Dans cet article, monsieur le secrétaire d'État, vous proposez que, pour la réalisation des infrastructures et la mise à disposition des matériels, la Société du Grand Paris recoure éventuellement à un contrat de partenariat public-privé, qui pourra également porter sur l'entretien et le renouvellement des lignes, ouvrages, installations et matériels concernés.
Vous n'en serez pas surpris, nous sommes plus que réservés sur le recours à cette technique contractuelle, sur laquelle le Conseil constitutionnel et la Cour des comptes ont déjà émis les plus vives réserves.
En 2003, le Conseil constitutionnel avait estimé que les contrats de partenariat public-privé, qui dérogent au droit commun de la commande publique, sont susceptibles de « priver de garanties légales les exigences constitutionnelles inhérentes à l'égalité devant la commande publique, à la protection de la propriété publique et au bon usage des deniers publics ».
Le bon usage des deniers publics préoccupe également la Cour des comptes. Elle cite plusieurs cas où la conclusion de contrats de partenariat s'est révélée finalement plus coûteuse pour la collectivité que ne l'aurait été le recours aux solutions plus classiques, que votre majorité juge à tort trop rigides. Deux de ces exemples sont bien connus : le centre des archives du ministère des affaires étrangères et le pôle du renseignement du ministère de l'intérieur.
Concernant le secteur des transports terrestres, qui intéresse directement ce projet de loi, il n'est pas inutile de rappeler qu'un rapport sénatorial de la mission d'information sur les infrastructures de transport a estimé il y a deux ans que « la voie des partenariats public-privé ne saurait en aucun cas constituer une solution miracle au problème de financement des infrastructures de transports ». La preuve en est donnée par « les difficultés rencontrées par certains projets français comme le tramway de Mulhouse ».

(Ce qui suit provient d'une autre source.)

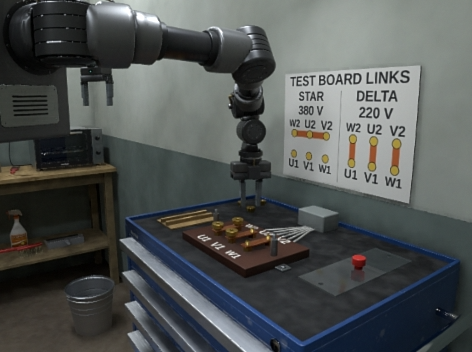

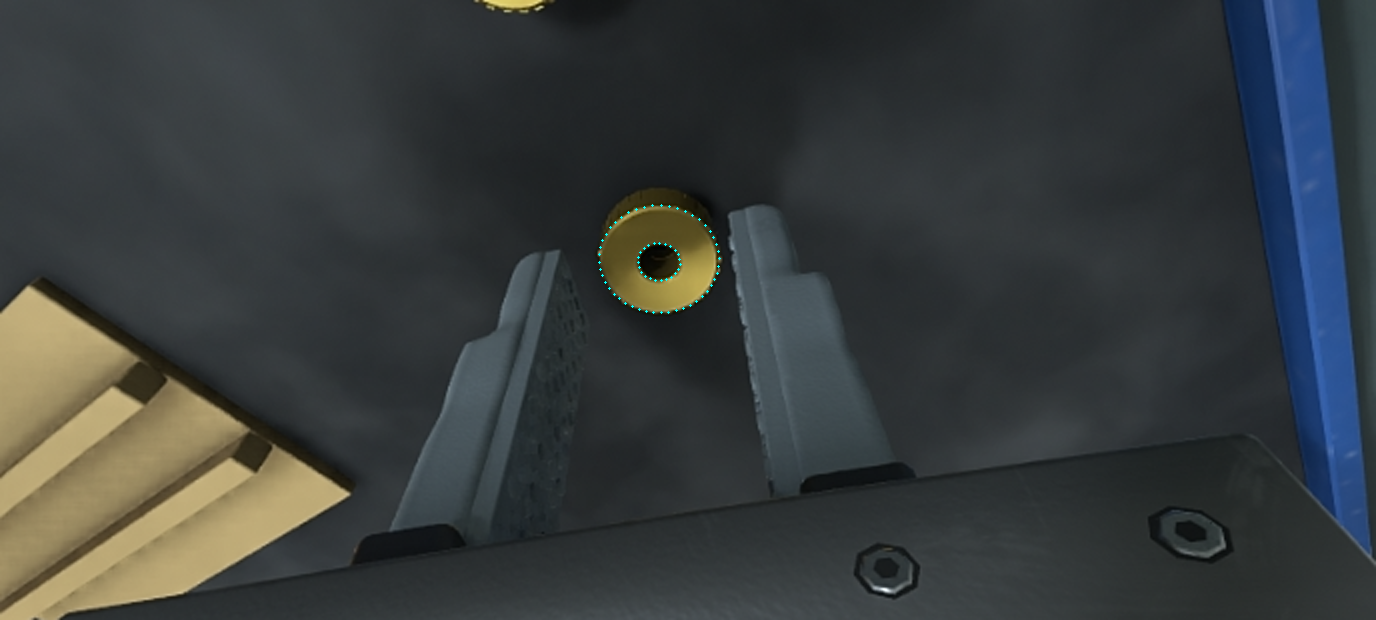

Monsieur le secrétaire d'État, le Gouvernement s'est attaché ces dernières années à libéraliser le financement des services publics et des politiques d'aménagement. Le projet du Grand Paris n'échappe pas à ce qui devient désormais une règle. Mais le recours à ce type de contrat soulève plus de problèmes qu'il n'en résout. L'appel aux capitaux privés – vous l'avez confirmé – aura pour contrepartie la rémunération des fonds investis. Celle-ci passe notamment par l'utilisation du domaine public à des fins commerciales, par la réalisation de baux commerciaux et par la délivrance d'autorisations de construction, sans que personne puisse évaluer la pertinence de l'occupation du domaine public. C'est un motif plus que suffisant – mais il y en a d'autres – de rejeter l'article dans sa rédaction actuelle.